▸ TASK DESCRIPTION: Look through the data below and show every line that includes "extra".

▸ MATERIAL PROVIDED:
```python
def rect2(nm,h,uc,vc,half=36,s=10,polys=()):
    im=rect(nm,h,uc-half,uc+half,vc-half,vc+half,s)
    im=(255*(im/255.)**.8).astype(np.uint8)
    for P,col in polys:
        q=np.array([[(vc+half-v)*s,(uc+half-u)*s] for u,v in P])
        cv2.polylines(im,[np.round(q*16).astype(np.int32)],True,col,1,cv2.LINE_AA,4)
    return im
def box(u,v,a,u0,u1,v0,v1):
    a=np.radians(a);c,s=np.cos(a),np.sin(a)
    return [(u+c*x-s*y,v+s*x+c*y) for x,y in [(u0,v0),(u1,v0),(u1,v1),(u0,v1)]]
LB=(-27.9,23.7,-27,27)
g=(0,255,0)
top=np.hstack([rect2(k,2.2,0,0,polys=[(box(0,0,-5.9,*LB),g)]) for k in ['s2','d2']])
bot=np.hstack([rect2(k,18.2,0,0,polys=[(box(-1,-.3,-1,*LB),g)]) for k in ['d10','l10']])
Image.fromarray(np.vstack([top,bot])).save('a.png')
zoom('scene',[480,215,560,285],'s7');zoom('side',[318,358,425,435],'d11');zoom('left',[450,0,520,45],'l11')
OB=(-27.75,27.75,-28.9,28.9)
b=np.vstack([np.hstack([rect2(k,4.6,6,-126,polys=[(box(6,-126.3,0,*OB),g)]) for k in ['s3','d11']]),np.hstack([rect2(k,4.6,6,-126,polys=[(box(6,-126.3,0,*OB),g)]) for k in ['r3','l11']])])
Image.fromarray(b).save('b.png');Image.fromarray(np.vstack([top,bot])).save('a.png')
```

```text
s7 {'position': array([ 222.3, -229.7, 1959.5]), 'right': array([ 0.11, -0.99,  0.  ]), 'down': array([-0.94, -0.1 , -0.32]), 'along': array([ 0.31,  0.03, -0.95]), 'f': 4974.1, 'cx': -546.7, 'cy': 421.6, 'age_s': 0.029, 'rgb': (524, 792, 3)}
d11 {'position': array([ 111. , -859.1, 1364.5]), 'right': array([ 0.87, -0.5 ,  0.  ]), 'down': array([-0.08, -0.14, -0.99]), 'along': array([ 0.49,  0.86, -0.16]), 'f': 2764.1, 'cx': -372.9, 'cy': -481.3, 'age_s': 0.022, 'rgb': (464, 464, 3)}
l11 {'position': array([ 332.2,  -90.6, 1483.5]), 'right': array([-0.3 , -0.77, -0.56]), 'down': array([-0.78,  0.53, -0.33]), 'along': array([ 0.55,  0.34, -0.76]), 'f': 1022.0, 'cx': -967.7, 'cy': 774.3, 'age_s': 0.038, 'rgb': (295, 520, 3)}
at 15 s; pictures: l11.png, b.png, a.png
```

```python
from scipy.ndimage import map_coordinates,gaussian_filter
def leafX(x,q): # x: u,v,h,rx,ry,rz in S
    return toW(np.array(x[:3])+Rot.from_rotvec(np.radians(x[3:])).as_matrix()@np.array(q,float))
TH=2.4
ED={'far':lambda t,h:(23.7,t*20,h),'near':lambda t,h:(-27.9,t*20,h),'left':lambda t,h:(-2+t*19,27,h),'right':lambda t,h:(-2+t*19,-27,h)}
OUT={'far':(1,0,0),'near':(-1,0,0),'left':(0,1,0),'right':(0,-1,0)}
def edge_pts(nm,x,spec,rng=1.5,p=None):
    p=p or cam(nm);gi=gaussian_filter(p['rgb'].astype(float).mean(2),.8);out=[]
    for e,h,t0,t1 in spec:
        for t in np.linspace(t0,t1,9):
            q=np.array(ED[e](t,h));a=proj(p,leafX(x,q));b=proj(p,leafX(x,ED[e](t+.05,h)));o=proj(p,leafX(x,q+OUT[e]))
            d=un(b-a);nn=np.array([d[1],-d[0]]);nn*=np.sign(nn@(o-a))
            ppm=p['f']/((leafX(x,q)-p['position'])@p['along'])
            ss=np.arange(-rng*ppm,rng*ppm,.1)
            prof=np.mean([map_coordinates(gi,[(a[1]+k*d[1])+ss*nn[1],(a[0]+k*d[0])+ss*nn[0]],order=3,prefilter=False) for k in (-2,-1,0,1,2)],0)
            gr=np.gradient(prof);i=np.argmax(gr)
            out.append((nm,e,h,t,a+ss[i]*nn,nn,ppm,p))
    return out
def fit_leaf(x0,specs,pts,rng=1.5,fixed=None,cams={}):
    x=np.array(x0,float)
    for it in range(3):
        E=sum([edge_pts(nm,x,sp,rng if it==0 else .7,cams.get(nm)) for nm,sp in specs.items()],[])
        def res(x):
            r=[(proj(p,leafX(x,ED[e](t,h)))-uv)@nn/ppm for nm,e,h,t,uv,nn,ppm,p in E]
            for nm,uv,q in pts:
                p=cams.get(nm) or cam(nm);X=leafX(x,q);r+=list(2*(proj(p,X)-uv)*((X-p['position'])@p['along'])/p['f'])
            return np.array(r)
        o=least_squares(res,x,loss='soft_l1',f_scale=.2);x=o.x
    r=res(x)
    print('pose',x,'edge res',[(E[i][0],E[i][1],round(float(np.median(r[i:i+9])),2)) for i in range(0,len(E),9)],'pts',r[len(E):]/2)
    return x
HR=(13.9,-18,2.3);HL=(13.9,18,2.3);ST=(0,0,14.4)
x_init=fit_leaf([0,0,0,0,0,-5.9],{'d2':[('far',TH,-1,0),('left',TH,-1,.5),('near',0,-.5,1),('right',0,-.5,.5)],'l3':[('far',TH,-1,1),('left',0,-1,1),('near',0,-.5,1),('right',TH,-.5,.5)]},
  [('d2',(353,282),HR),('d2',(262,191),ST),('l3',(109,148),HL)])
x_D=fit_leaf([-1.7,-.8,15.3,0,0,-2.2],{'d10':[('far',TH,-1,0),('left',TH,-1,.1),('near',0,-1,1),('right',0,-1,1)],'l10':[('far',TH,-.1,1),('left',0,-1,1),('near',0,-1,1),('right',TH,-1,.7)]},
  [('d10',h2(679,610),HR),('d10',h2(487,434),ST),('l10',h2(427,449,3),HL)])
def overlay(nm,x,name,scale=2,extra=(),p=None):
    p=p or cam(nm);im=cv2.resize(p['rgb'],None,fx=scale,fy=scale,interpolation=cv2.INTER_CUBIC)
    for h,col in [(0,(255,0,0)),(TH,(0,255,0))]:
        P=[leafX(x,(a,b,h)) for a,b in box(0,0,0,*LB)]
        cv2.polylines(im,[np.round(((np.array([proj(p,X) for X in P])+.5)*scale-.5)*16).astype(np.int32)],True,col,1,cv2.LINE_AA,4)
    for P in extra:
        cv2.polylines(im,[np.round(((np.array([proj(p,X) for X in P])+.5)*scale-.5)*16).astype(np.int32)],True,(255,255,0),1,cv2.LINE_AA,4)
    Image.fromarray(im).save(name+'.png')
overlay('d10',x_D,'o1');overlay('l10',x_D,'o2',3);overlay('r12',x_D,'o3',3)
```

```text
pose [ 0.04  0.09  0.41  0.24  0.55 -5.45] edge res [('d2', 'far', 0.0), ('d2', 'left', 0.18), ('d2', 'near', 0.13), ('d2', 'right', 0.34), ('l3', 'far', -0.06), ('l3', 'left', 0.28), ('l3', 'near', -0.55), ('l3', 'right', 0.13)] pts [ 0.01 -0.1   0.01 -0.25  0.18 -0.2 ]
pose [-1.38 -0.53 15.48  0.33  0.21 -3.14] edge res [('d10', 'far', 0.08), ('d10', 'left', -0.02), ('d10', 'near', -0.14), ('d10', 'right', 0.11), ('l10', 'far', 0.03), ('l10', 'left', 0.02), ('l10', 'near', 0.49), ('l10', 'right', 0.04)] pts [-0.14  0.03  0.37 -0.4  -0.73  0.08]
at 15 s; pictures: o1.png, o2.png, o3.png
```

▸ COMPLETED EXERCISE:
def overlay(nm,x,name,scale=2,extra=(),p=None):
    for P in extra:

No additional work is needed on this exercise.